Près de 200 tableaux de Claude Monet ont été exposés jusqu'en janvier 2011 au Grand Palais. — photos : S. ORTOLA / 20 MINUTES

Les députés se réunissent lundi et mardi pour discuter du projet de loi de finances rectificative sur la réforme de la fiscalité du patrimoine

Et un amendement, voté la semaine dernière en commission des Finances, pourrait perturber les débats. Sur proposition de l’UMP Marc Le fur, une partie des députés a approuvé la suppression de la niche fiscale de l’ISF sur les œuvres d’art.

20 Minutes fait le point sur les arguments des uns et des autres même si la proposition n’est pas nouvelle et a peu de chances de passer.

Ceux qui veulent réintégrer les œuvres d’art dans le calcul de l’ISF

Depuis sa création en 1982, les œuvres d’art, objets de collection et d’antiquité ne sont pas assujettis à l’ISF. L’objectif était de soutenir le marché de l’art et d’éviter que le patrimoine artistique français ne parte vers des contrées plus accueillantes.

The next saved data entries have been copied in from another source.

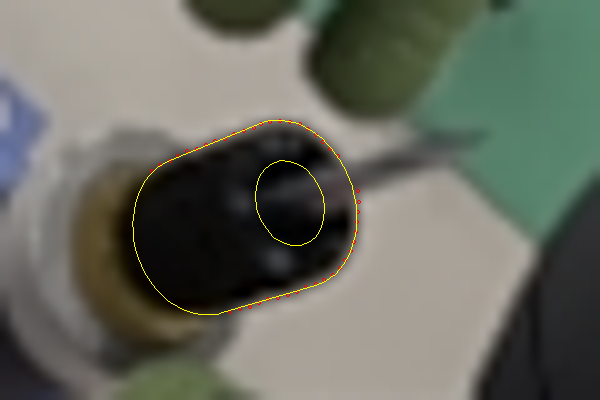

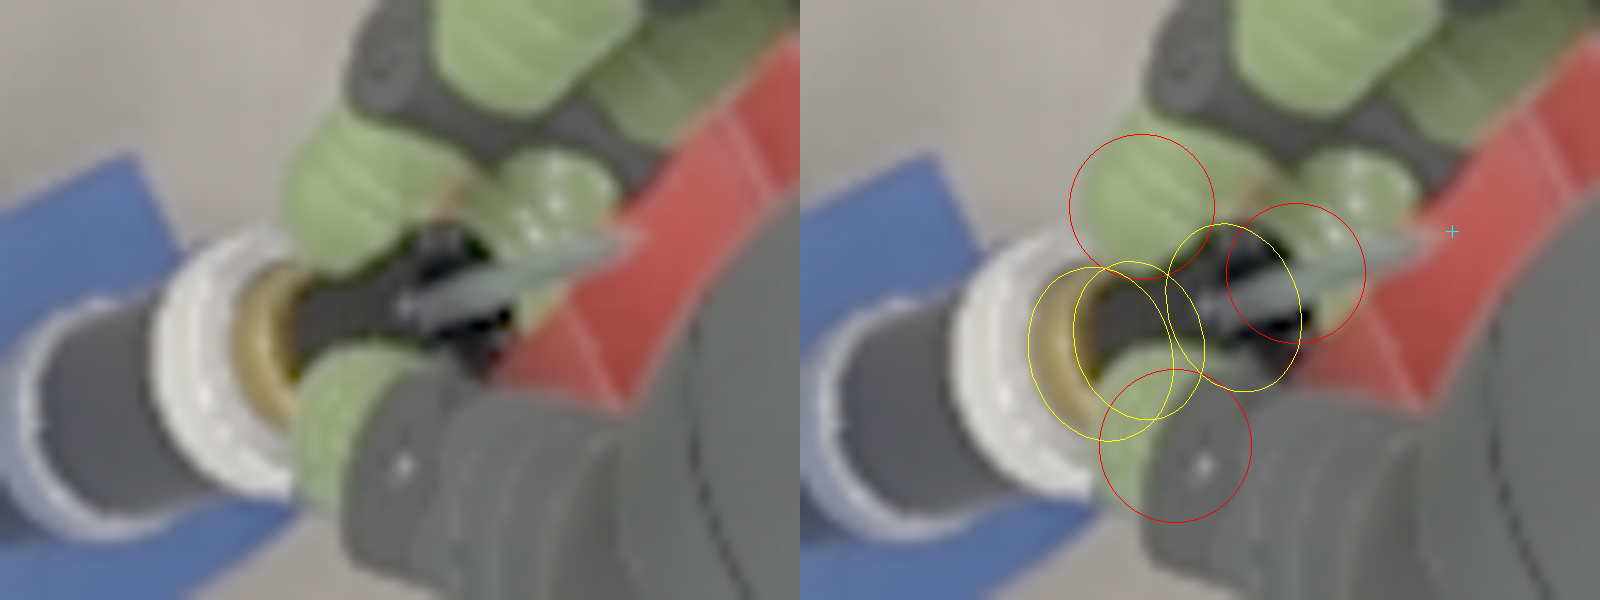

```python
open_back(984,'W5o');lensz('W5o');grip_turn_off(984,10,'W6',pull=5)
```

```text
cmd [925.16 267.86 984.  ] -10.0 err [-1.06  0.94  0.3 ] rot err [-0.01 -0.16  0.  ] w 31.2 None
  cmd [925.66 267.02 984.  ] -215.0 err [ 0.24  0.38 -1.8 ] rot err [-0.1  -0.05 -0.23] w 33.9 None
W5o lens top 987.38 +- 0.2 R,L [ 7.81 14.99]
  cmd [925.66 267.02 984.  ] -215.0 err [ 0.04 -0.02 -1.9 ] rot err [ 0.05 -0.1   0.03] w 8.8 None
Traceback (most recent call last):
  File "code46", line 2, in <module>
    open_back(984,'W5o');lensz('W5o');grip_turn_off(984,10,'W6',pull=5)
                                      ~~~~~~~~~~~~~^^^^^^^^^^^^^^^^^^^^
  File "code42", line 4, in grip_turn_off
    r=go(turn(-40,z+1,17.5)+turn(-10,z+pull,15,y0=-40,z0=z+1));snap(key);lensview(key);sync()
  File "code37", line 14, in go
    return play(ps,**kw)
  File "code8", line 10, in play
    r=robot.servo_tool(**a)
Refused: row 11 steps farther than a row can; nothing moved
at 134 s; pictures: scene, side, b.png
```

Mais pour le député Marc Le Fur, la fin de cette niche fiscale est une question de justice fiscale. Et si le débat est ancien, il dépasse largement les étiquettes partisanes.

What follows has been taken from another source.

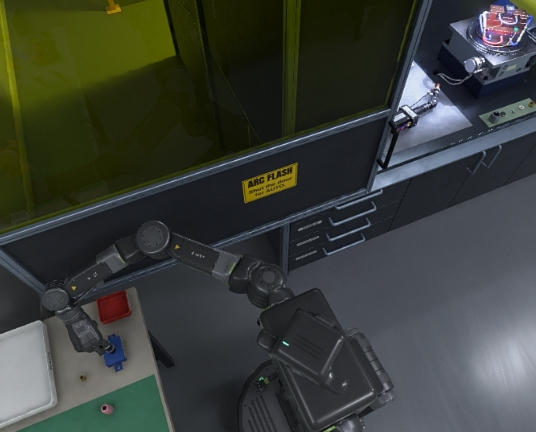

Dans une interview au journal Les Echos, l'ancien ministre et président du Parti radical, Jean-Louis Borloo a ainsi apporté son soutien à cette mesure. Il propose même d’aller plus loin et de relever à 19% la taxe sur les plus-values des œuvres d’arts.  Cette dernière est aujourd’hui forfaitisée à 5% du prix de vente et 8% pour les métaux précieux, a-t-il rappelé.

Ceux qui sont contre cette réforme

La niche fiscale ne devrait cependant pas être supprimée car le gouvernement y est opposé.

Le ministre de la Culture, François Mitterrand, craint tout d’abord un effondrement du marché de l’art en France. «Si la mesure passe, cela va créer un climat psychologique épouvantable parmi les collectionneurs» qui «ne vendraient plus en France», «cacheraient leurs biens ou les sortiraient du pays», ajoute le ministre.

Le ministre du Budget François Baroin veut aussi protéger le patrimoine français. «90% des collections publiques aujourd'hui s'enrichissent par des donations à l'Etat de particuliers, des dations, et nous avons besoin d'un dispositif important de protection des biens culturels», a-t-il expliqué lundi.

Dernière raison de ce rejet: la difficulté pour mettre en place la mesure. Il sera ainsi délicat d’évaluer le prix des œuvres d’art. Et la taxation ne pourra se faire que sur des données déclaratives. L’administration aura du mal à aller vérifier chez tous les Français qu’ils ne cachent pas des tapis ou des tableaux dans leur salon.